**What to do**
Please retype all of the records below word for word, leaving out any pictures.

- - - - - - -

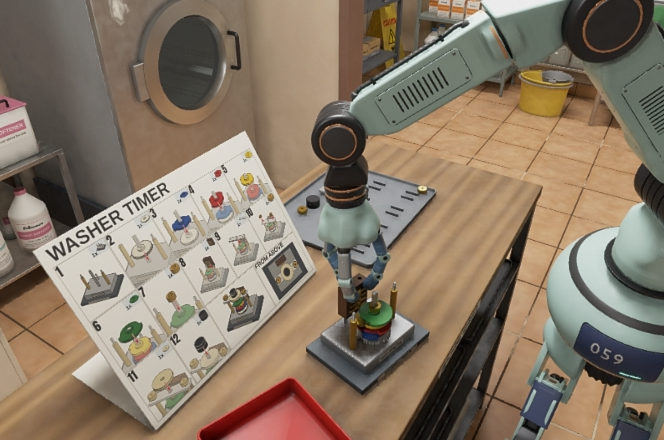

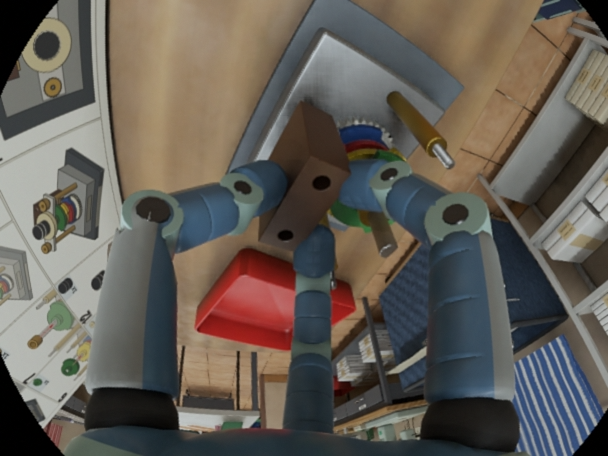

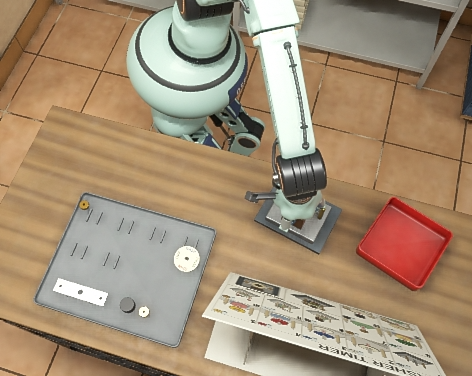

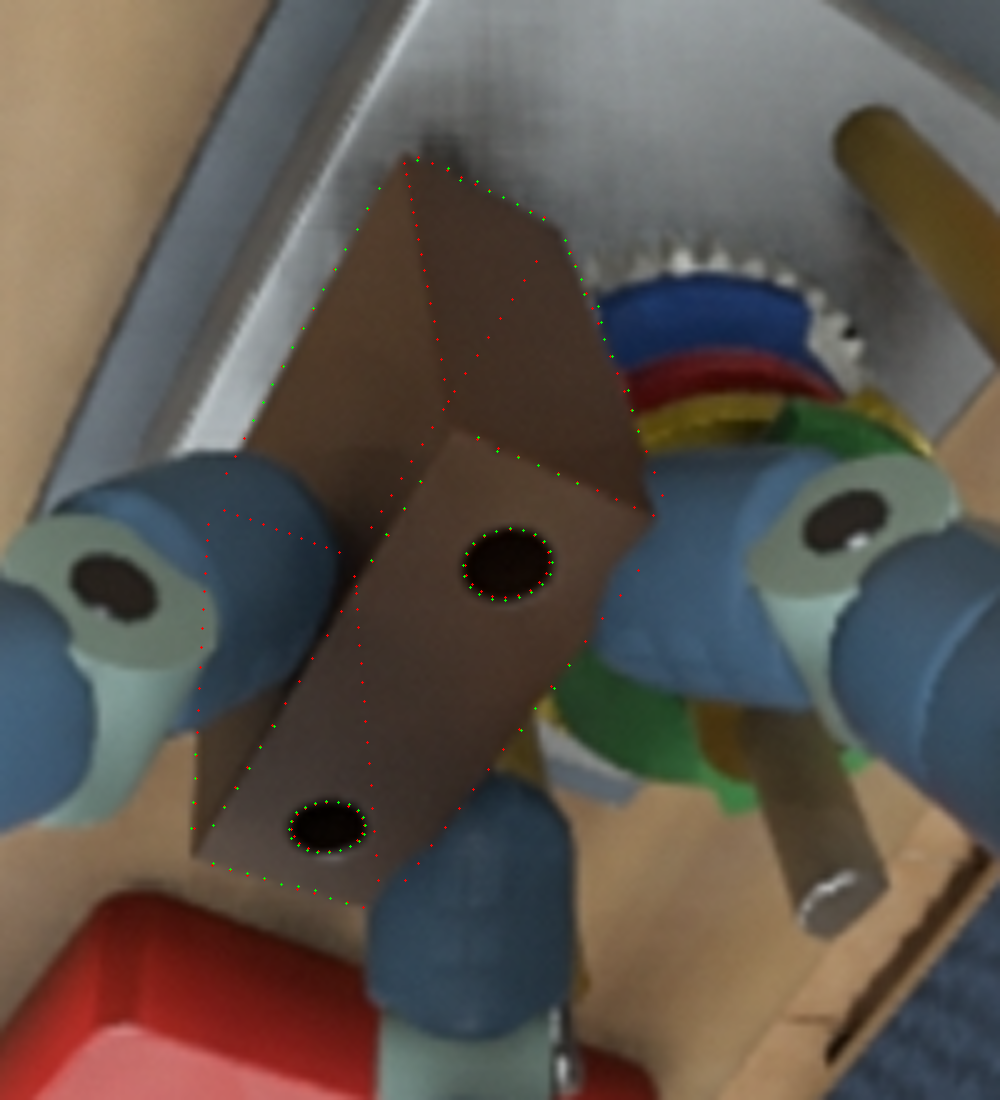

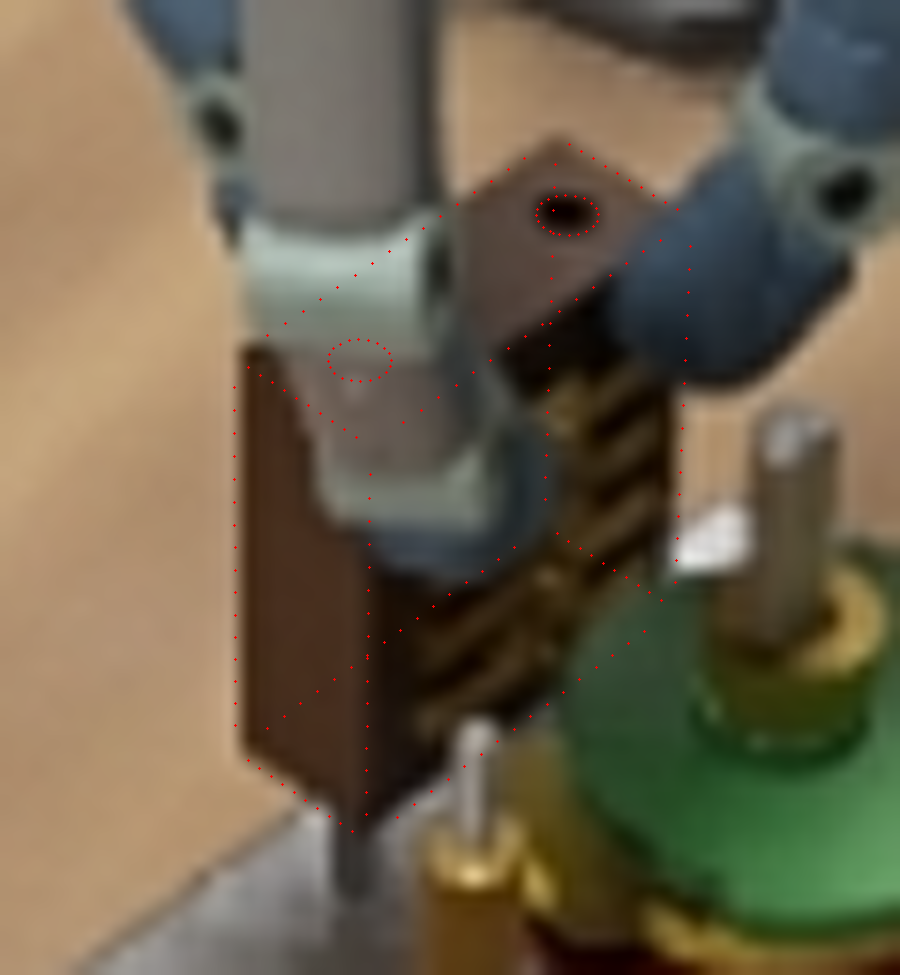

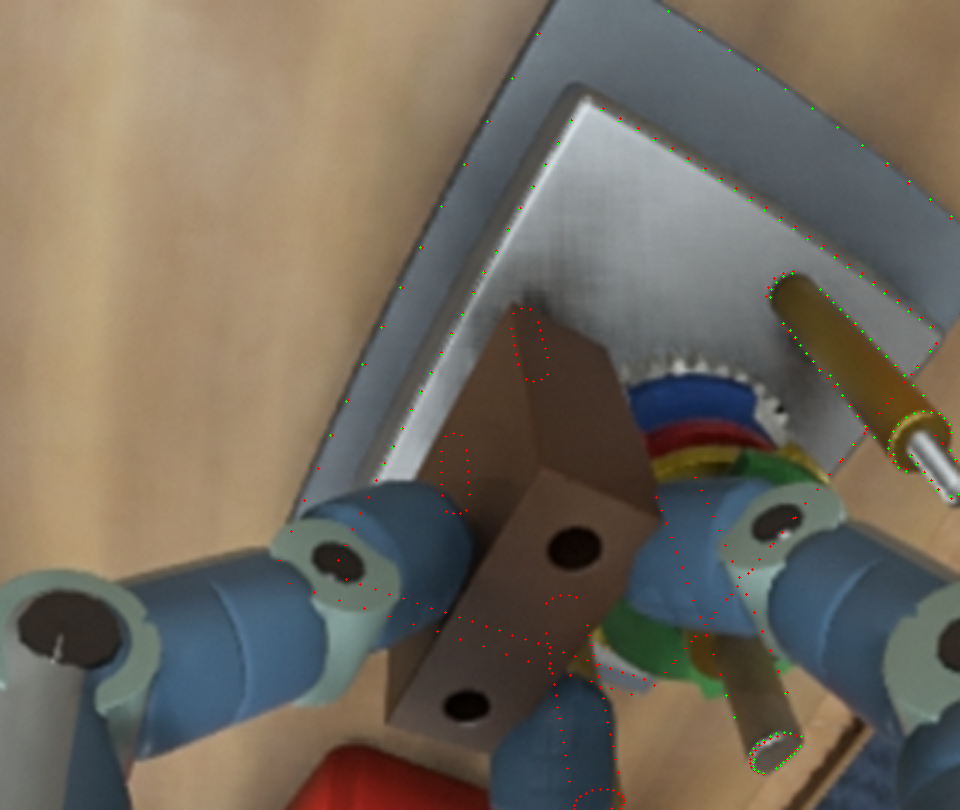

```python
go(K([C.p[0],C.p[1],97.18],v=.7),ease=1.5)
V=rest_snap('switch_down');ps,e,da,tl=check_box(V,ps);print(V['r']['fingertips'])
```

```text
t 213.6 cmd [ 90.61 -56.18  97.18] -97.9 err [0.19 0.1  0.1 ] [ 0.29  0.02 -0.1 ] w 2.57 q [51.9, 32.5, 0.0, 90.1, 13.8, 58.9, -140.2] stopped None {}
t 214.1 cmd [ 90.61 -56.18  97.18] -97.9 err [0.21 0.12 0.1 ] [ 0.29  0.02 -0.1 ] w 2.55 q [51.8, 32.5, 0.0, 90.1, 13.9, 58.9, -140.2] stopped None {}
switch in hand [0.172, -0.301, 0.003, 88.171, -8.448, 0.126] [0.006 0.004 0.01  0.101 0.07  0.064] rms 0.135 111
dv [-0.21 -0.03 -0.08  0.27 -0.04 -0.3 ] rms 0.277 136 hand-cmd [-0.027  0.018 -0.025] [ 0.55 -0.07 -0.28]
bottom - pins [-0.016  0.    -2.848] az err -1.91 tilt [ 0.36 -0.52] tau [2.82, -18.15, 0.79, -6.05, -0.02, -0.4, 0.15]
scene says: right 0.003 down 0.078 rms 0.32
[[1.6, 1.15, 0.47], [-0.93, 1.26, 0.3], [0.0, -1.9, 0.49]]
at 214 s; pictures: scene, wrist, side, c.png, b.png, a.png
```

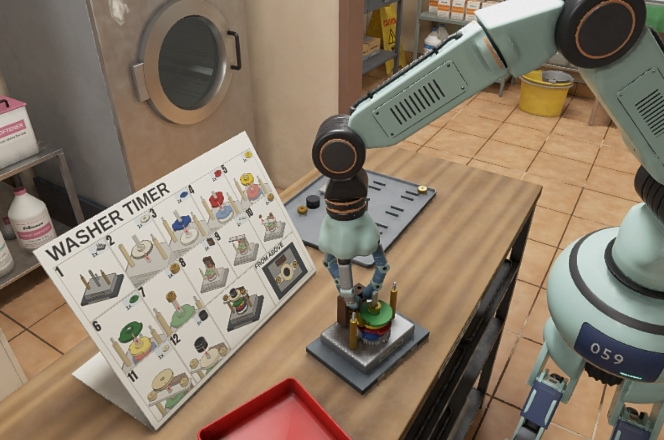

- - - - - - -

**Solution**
```python
go(K([C.p[0],C.p[1],97.18],v=.7),ease=1.5)
V=rest_snap('switch_down');ps,e,da,tl=check_box(V,ps);print(V['r']['fingertips'])
```

```text
t 213.6 cmd [ 90.61 -56.18  97.18] -97.9 err [0.19 0.1  0.1 ] [ 0.29  0.02 -0.1 ] w 2.57 q [51.9, 32.5, 0.0, 90.1, 13.8, 58.9, -140.2] stopped None {}
t 214.1 cmd [ 90.61 -56.18  97.18] -97.9 err [0.21 0.12 0.1 ] [ 0.29  0.02 -0.1 ] w 2.55 q [51.8, 32.5, 0.0, 90.1, 13.9, 58.9, -140.2] stopped None {}
switch in hand [0.172, -0.301, 0.003, 88.171, -8.448, 0.126] [0.006 0.004 0.01  0.101 0.07  0.064] rms 0.135 111
dv [-0.21 -0.03 -0.08  0.27 -0.04 -0.3 ] rms 0.277 136 hand-cmd [-0.027  0.018 -0.025] [ 0.55 -0.07 -0.28]
bottom - pins [-0.016  0.    -2.848] az err -1.91 tilt [ 0.36 -0.52] tau [2.82, -18.15, 0.79, -6.05, -0.02, -0.4, 0.15]
scene says: right 0.003 down 0.078 rms 0.32
[[1.6, 1.15, 0.47], [-0.93, 1.26, 0.3], [0.0, -1.9, 0.49]]
at 214 s; pictures: scene, wrist, side, c.png, b.png, a.png
```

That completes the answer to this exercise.